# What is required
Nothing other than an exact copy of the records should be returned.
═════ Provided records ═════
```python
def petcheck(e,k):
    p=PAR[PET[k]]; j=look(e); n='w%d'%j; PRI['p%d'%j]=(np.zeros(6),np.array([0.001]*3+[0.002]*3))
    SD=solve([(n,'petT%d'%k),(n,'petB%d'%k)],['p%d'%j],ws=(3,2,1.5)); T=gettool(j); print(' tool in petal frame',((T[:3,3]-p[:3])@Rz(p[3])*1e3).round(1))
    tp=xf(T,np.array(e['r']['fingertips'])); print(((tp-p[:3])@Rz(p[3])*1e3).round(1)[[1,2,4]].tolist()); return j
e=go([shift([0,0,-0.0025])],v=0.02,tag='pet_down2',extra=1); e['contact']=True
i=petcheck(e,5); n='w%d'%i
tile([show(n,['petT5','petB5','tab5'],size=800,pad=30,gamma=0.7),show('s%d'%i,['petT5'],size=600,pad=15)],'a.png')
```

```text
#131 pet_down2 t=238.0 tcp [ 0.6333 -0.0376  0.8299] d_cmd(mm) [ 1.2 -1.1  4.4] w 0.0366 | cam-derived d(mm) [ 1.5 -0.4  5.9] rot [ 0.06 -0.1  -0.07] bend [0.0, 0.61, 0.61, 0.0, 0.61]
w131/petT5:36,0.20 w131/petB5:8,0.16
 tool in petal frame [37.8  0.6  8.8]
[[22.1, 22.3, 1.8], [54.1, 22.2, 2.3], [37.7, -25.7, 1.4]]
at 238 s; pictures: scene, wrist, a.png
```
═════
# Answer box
```python
def petcheck(e,k):
    p=PAR[PET[k]]; j=look(e); n='w%d'%j; PRI['p%d'%j]=(np.zeros(6),np.array([0.001]*3+[0.002]*3))
    SD=solve([(n,'petT%d'%k),(n,'petB%d'%k)],['p%d'%j],ws=(3,2,1.5)); T=gettool(j); print(' tool in petal frame',((T[:3,3]-p[:3])@Rz(p[3])*1e3).round(1))
    tp=xf(T,np.array(e['r']['fingertips'])); print(((tp-p[:3])@Rz(p[3])*1e3).round(1)[[1,2,4]].tolist()); return j
e=go([shift([0,0,-0.0025])],v=0.02,tag='pet_down2',extra=1); e['contact']=True
i=petcheck(e,5); n='w%d'%i
tile([show(n,['petT5','petB5','tab5'],size=800,pad=30,gamma=0.7),show('s%d'%i,['petT5'],size=600,pad=15)],'a.png')
```

```text
#131 pet_down2 t=238.0 tcp [ 0.6333 -0.0376  0.8299] d_cmd(mm) [ 1.2 -1.1  4.4] w 0.0366 | cam-derived d(mm) [ 1.5 -0.4  5.9] rot [ 0.06 -0.1  -0.07] bend [0.0, 0.61, 0.61, 0.0, 0.61]
w131/petT5:36,0.20 w131/petB5:8,0.16
 tool in petal frame [37.8  0.6  8.8]
[[22.1, 22.3, 1.8], [54.1, 22.2, 2.3], [37.7, -25.7, 1.4]]
at 238 s; pictures: scene, wrist, a.png
```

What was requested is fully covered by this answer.